Moneybox

The Cheney Curse

The veep hasn’t helped Halliburton. He has hurt it.

Last week, Halliburton, the oil-services and construction company formerly run by Vice President Dick Cheney, surprisingly warned that its earnings for the current quarter would be 15 percent lower than estimates. You’d think that Halliburton would be thriving. After all, oil prices are high, and the company has received giant—if controversial—contracts to oversee the reconstruction of Iraq. The no-bid prewar contract it received to work on Saddam’s oil fields has, according to the Wall Street Journal,gushed $1.3 billion of revenues thus far. The company also won a competitive bid for a $1.4 billion contract to support military personnel.

Here is a strange fact about the well-connected company: Dick Cheney hasn’t helped it. In January 2001, if you bought stock thinking that Cheney’s ascension would be a boon to Halliburton, you made a bad bet. Since January 2001, Halliburton has underperformed both the Oil Services Index and the S&P 500—although it has outperformed both indexes over the past year.

It turns out that as much as Halliburton has benefited from having Cheney in government, it suffers from having had him in the executive suite before then. As CEO, Cheney was less an operations manager than a deal-maker, a boldface name who opened doors, especially abroad, and sealed huge contracts. But several of the deals he struck proved to be ill-advised and questionable and, ultimately, damaging to the company and its shareholders.

Halliburton attributes its earnings shortfall to problems in joint ventures and high legal fees—both of which can be laid at Cheney’s feet. Cheney midwifed the Barracuda-Caratinga Project, which is gnawing a hole in the company’s balance sheet. Under the $2.5 billion deal, announced in January 2000 when Cheney was CEO, Halliburton was supposed to develop two offshore oil fields in Brazil by December 2003 and April 2004, respectively. But the project has turned into a fiasco, with huge cost overruns and bad schedule misses. As of June 30, 2003, the project was 75 percent complete—and more than a year behind schedule. By that date, Kellogg, Brown and Root, the responsible subsidiary, had already recorded a pretax loss of $345 million on the project, with the possibility of greater losses to come.

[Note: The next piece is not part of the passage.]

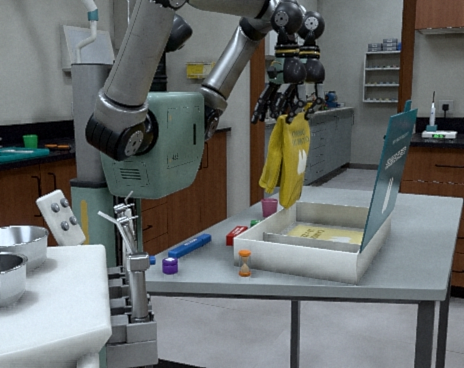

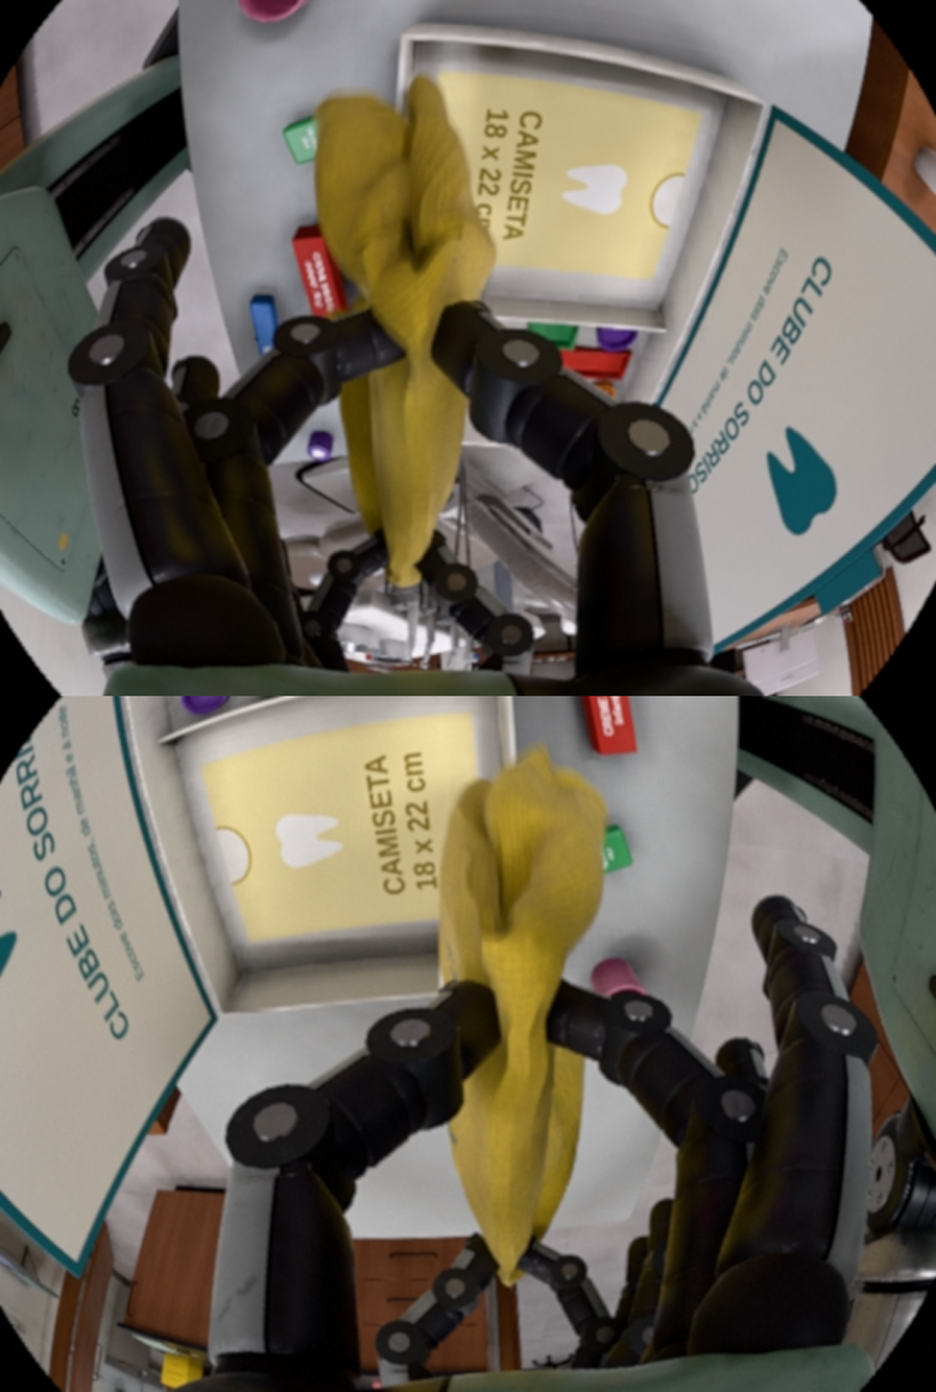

The miserable experience has caused the current management team to cease making fixed-price bids on giant projects.

Halliburton is piling up legal fees from Cheney-era mistakes. One of Cheney’s largest deals was the $7.7 billion acquisition of Dresser Industries in 1998. At the time, only companies that had been directly involved in asbestos production and use were being held liable. But as the volume of asbestos-related claims rose, lawyers began to pursue companies that were tangentially connected to asbestos—yet still legally liable. Dresser had once owned a unit, Harbison-Walker, that used asbestos. When Harbison-Walker declared bankruptcy in 2002, Halliburton began to face massive claims. Last year, the company said it would put $4 billion in cash and stock into a trust to help settle such claims. As part of an effort to settle the claims once and for all, Halliburton is trying to engineer a bankruptcy filing for a major subsidiary.

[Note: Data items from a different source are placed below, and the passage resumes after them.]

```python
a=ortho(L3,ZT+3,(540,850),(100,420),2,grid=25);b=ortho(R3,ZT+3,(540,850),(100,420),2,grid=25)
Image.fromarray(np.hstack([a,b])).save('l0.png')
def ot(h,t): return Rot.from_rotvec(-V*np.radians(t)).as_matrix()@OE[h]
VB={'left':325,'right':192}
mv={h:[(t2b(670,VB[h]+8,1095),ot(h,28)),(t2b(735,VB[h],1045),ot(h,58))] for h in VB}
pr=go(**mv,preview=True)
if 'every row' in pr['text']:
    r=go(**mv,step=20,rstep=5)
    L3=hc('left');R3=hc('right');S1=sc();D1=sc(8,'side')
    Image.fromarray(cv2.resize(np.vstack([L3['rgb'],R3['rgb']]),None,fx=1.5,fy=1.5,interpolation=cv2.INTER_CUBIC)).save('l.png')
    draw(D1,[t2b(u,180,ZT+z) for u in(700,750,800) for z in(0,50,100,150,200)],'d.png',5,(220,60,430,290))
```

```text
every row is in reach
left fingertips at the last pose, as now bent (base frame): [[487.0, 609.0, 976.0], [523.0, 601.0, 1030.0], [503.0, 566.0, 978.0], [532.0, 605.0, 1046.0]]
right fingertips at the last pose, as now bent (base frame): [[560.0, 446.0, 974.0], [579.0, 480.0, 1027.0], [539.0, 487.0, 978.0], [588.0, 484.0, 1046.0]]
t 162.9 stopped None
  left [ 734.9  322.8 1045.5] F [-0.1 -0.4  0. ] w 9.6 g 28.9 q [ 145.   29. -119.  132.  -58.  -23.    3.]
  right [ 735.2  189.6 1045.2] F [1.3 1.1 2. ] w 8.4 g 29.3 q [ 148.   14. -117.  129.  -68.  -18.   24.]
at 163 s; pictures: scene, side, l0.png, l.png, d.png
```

Halliburton is also fending off class-action lawsuits and a Securities and Exchange investigation related to its accounting practices. In May 2002, questions were raised about how Halliburton accounted for unapproved claims and change orders on long-term construction projects. A year later, Halliburton settled about 20 shareholder class-action lawsuits for approximately $6 million. But there could be more costs associated with the Cheney-era accounting issues. Judicial Watch, the conservative gadfly organization whose suit against Halliburton was dismissed in September, is considering an appeal. And the SEC investigation is continuing.

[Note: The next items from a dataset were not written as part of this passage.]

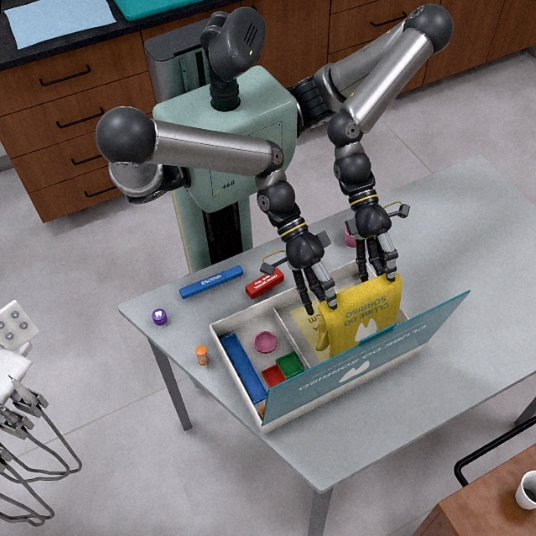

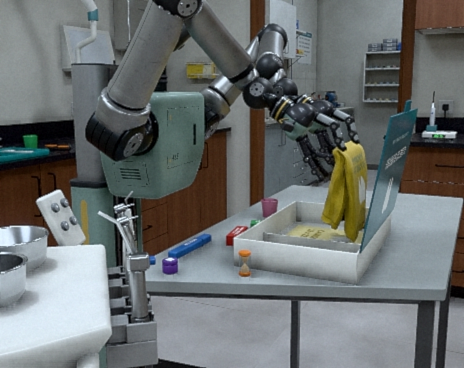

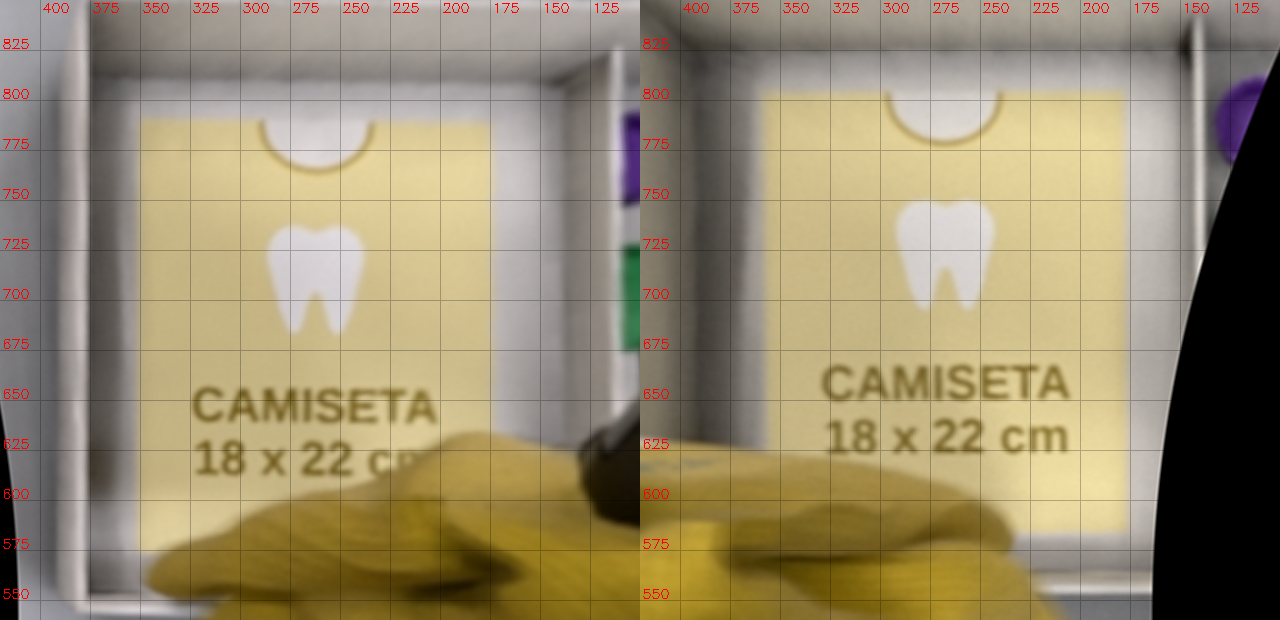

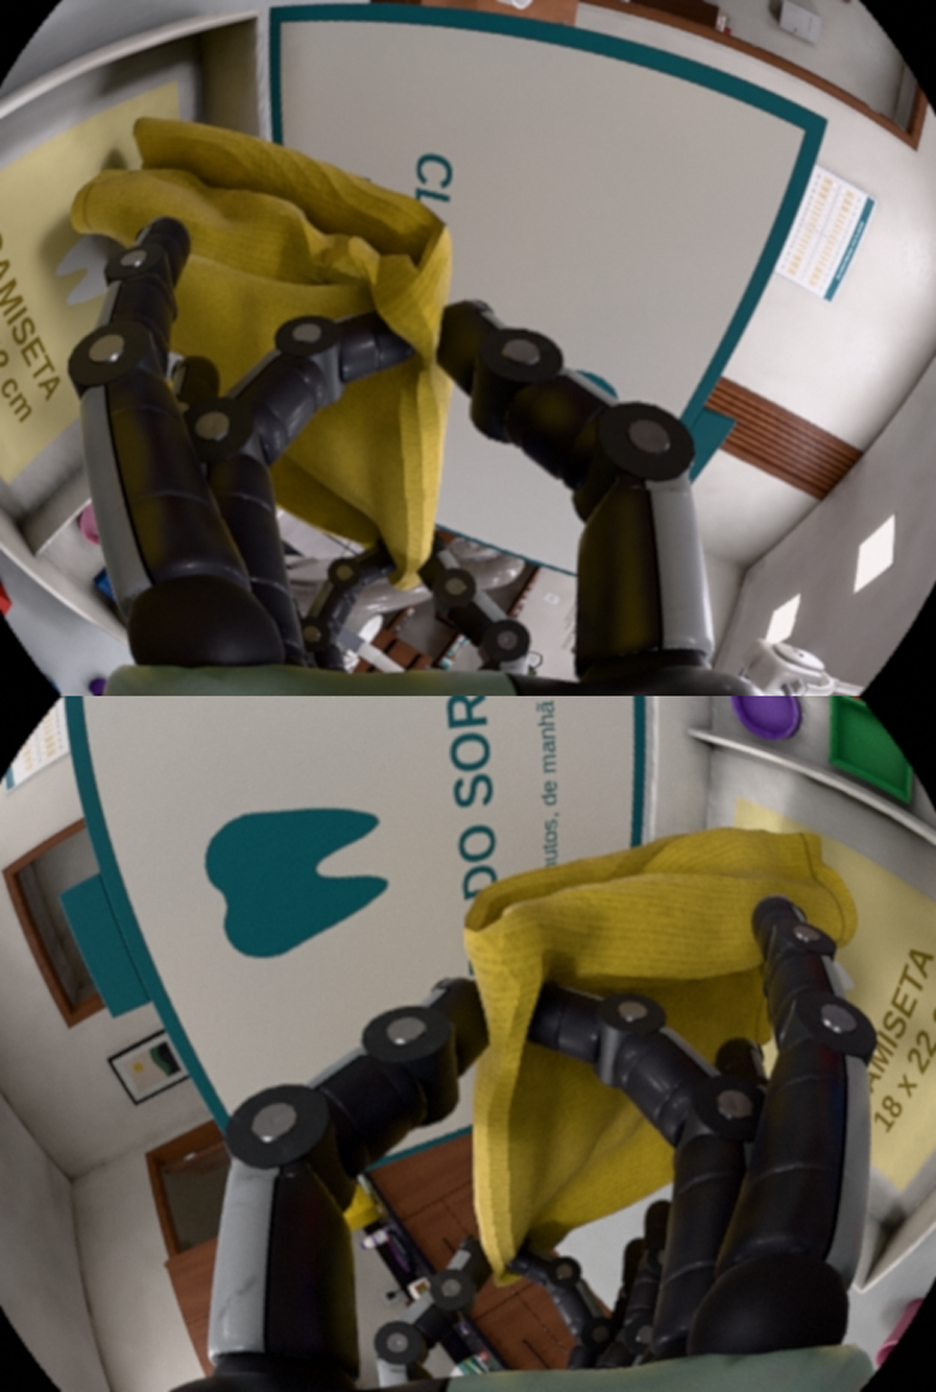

On the positive side of the balance sheet, crony capitalism has certainly helped Halliburton in Iraq. Without Cheney, after all, the Iraq war and the massive Halliburton contracts that followed would have been far less likely. But it’s easy to overstate the importance of such work to Halliburton. In its second-quarter conference call, the company reported that Iraq-related activity accounted for only about 9 percent of revenue. And this type of business is unsustainable—unless the United States invades a country that needs new infrastructure every year. (Is that the plan, Mr. Vice President?)

American citizens must hope they avoid the fate of Halliburton shareholders: at first glad to have the experienced Cheney at the top, then excited about his ambitious plans, and, finally, dismayed to be left holding the bag when Cheney moves on to another job.